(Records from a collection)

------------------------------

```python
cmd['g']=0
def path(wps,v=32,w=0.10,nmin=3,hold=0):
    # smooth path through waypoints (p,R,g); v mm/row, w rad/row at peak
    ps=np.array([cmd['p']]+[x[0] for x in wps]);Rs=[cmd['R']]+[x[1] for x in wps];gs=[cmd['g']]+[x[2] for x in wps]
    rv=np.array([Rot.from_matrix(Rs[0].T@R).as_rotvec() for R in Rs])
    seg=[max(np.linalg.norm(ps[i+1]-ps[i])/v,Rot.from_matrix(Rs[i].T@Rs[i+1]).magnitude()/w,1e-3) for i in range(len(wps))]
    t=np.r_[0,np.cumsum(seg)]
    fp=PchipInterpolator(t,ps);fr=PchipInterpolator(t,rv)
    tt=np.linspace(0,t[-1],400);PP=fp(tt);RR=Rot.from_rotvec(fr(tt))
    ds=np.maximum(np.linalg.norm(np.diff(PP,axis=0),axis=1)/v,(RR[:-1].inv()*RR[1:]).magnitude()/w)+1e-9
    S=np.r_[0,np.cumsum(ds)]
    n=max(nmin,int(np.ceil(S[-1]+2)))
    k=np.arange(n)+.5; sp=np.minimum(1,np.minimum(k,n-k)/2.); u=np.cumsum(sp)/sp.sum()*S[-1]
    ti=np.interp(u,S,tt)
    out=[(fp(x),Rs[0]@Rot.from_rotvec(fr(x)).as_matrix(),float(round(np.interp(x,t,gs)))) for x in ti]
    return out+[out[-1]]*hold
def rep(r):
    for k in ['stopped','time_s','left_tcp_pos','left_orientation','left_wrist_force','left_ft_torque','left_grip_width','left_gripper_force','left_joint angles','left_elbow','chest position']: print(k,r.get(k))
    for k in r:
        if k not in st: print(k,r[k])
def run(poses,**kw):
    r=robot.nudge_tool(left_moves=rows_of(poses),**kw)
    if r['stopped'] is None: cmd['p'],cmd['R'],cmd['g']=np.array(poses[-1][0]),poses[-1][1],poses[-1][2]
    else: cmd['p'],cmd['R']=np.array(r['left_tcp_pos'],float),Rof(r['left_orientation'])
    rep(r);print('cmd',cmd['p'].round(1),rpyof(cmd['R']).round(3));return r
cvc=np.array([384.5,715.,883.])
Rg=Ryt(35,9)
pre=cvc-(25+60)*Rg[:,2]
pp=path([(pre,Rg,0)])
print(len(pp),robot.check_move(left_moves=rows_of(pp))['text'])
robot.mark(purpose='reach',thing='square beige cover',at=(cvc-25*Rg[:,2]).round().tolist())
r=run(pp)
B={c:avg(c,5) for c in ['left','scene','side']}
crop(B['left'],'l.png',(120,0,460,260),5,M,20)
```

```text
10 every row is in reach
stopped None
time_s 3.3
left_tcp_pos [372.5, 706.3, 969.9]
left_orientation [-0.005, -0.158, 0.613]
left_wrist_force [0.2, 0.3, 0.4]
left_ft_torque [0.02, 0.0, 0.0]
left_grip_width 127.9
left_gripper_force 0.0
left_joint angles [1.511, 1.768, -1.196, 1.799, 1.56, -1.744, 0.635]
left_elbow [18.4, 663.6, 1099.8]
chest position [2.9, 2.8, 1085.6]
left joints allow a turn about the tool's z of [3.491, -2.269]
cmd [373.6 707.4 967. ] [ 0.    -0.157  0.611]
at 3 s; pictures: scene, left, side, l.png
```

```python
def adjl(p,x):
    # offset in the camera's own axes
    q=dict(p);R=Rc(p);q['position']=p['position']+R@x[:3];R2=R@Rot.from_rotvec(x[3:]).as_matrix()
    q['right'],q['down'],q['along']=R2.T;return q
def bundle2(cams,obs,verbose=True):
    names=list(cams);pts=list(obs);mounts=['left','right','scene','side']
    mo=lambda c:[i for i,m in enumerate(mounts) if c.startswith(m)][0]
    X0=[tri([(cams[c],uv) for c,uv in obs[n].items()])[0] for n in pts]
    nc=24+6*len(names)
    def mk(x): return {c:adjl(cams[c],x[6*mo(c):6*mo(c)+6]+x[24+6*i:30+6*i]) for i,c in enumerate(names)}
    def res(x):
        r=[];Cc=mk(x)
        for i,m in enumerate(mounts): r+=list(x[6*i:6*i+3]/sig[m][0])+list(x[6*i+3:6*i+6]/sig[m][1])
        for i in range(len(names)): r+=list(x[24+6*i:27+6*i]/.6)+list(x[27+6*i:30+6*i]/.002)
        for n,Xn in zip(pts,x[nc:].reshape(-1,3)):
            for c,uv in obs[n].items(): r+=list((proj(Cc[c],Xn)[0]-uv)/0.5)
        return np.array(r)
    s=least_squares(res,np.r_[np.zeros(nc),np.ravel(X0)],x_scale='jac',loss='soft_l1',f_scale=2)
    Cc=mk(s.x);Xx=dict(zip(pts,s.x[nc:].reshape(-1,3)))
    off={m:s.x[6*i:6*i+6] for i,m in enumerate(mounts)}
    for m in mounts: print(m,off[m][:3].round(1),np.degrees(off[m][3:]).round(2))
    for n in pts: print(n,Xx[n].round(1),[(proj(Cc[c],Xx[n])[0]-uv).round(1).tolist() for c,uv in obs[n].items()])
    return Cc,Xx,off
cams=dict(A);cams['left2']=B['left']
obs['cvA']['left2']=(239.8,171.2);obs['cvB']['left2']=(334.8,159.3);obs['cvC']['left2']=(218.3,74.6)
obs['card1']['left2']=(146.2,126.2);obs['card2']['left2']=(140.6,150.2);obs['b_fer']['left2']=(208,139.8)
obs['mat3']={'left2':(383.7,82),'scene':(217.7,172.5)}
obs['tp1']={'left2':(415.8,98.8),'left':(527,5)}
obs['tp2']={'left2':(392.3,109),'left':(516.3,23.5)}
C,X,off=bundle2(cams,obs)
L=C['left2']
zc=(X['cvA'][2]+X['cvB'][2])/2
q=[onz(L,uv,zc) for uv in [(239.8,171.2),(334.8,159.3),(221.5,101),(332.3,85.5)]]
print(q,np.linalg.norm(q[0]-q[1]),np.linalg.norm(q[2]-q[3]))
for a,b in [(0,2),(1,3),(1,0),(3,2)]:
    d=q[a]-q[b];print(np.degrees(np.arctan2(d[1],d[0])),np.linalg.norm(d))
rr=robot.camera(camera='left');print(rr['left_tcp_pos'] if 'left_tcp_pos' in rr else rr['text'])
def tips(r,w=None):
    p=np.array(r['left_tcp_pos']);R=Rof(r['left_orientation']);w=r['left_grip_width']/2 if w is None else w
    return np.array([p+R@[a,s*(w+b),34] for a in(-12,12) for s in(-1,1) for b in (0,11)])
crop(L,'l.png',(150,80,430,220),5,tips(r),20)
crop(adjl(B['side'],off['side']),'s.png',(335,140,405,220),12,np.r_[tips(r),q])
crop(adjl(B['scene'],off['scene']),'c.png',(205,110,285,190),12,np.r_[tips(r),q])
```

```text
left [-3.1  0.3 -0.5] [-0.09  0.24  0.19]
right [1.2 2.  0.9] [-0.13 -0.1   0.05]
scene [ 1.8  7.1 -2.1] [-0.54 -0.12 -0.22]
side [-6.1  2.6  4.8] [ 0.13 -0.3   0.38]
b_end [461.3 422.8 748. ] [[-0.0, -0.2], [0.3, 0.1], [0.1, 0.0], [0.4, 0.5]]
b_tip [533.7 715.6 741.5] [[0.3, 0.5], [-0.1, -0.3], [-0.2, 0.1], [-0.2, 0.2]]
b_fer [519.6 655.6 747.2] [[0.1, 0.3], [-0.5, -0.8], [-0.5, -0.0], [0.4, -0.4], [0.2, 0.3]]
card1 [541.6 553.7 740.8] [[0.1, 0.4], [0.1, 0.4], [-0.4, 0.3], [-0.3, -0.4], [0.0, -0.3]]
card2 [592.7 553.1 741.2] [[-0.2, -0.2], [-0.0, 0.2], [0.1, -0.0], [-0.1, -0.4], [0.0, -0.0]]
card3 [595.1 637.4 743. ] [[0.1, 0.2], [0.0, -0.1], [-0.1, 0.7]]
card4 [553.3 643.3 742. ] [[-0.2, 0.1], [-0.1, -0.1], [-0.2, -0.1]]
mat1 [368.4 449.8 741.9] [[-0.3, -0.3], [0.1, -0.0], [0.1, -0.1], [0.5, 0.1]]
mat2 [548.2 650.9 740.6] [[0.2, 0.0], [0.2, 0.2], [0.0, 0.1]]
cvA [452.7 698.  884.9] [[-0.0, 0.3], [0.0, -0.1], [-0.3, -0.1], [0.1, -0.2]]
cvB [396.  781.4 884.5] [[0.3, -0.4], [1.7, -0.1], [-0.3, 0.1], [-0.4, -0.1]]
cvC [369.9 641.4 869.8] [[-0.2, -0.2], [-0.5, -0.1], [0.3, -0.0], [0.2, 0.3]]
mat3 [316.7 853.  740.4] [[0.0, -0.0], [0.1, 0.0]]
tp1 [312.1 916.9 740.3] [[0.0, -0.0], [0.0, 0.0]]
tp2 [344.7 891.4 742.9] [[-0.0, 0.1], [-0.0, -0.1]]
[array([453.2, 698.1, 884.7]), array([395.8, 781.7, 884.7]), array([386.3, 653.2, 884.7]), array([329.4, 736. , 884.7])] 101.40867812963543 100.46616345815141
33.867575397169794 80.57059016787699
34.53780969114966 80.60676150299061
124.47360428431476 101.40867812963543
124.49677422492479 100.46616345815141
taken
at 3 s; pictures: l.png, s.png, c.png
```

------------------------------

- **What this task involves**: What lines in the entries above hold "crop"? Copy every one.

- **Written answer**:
crop(B['left'],'l.png',(120,0,460,260),5,M,20)
crop(L,'l.png',(150,80,430,220),5,tips(r),20)
crop(adjl(B['side'],off['side']),'s.png',(335,140,405,220),12,np.r_[tips(r),q])
crop(adjl(B['scene'],off['scene']),'c.png',(205,110,285,190),12,np.r_[tips(r),q])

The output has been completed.